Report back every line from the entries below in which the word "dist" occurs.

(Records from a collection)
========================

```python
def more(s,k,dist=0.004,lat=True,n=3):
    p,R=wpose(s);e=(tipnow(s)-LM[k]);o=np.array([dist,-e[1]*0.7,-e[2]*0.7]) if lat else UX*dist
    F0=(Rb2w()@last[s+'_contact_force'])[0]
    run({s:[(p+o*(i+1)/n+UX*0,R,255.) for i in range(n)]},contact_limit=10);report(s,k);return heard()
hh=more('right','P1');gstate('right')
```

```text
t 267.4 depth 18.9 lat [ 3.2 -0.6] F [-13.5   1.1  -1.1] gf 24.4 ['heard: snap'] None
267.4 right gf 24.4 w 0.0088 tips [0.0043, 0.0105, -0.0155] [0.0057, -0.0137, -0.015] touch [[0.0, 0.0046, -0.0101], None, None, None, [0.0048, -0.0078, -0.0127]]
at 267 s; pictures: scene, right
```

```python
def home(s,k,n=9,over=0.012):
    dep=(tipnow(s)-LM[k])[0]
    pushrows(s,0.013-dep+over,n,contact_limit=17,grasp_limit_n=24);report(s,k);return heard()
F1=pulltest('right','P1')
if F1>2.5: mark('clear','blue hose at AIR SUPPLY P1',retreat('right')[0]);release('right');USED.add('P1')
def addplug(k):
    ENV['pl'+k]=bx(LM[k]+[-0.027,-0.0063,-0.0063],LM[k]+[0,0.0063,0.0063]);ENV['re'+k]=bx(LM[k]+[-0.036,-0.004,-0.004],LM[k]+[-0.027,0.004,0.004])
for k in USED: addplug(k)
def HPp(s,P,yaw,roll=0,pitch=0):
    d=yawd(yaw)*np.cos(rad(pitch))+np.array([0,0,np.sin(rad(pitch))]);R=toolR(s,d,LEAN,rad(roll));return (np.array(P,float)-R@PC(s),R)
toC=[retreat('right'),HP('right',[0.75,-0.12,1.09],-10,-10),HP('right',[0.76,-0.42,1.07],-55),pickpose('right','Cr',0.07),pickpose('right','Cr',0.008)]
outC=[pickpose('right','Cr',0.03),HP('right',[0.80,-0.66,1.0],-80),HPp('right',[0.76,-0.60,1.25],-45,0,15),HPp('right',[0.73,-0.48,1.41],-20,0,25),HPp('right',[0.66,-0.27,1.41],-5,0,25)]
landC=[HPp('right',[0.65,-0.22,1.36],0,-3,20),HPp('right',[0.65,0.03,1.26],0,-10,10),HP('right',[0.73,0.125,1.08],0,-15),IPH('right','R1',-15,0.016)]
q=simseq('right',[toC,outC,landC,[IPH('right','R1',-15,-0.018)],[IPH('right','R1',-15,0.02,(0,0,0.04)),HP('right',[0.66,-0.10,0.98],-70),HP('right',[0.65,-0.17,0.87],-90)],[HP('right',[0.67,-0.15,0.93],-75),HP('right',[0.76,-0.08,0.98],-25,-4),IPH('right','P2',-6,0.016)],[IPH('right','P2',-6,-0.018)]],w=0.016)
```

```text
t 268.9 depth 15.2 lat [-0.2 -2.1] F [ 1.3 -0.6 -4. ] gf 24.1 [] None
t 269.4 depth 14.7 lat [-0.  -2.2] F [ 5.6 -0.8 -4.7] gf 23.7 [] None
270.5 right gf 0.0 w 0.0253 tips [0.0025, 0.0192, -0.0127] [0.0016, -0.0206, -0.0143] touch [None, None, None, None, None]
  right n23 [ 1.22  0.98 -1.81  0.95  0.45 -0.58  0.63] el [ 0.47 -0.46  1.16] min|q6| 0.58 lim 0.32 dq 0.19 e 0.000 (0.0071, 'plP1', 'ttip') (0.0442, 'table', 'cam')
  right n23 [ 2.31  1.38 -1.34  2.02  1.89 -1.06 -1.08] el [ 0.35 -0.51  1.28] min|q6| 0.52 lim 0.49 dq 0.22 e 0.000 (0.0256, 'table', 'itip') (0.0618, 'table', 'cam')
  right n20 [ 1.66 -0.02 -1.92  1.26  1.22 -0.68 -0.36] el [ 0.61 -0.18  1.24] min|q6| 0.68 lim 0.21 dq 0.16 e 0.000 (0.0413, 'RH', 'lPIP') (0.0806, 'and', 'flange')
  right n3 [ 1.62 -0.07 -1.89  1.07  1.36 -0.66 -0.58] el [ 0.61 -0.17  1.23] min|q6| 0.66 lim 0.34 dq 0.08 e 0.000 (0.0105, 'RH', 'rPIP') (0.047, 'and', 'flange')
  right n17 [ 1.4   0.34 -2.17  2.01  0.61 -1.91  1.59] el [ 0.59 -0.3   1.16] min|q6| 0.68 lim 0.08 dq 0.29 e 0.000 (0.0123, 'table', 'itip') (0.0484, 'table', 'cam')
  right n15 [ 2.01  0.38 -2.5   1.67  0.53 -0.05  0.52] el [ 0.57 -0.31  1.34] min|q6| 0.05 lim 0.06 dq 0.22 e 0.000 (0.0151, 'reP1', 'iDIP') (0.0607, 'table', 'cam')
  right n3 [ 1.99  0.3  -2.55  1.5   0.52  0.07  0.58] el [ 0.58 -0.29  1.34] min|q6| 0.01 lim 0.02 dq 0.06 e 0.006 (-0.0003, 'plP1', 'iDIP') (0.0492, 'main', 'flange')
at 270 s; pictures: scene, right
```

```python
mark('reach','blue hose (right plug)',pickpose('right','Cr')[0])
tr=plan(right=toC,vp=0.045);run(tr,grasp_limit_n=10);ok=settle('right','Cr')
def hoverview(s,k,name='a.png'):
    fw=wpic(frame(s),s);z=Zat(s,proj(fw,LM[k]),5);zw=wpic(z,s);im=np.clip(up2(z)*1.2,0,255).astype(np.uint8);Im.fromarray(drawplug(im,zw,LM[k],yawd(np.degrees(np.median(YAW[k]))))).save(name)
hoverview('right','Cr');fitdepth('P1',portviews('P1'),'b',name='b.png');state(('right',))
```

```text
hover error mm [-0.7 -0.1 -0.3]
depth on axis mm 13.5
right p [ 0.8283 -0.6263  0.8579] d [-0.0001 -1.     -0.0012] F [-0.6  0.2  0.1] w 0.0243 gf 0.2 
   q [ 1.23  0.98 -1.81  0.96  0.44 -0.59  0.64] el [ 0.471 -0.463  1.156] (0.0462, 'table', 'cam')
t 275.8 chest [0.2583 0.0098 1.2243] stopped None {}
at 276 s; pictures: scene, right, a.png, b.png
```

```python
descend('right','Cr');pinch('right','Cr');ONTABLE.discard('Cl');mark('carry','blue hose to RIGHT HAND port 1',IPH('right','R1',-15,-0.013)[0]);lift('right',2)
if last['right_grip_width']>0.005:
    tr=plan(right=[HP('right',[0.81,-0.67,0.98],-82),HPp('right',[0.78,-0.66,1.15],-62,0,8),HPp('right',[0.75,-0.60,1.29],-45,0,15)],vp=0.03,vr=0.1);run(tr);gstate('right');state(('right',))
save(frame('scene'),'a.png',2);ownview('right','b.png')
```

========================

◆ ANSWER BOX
def more(s,k,dist=0.004,lat=True,n=3):
    p,R=wpose(s);e=(tipnow(s)-LM[k]);o=np.array([dist,-e[1]*0.7,-e[2]*0.7]) if lat else UX*dist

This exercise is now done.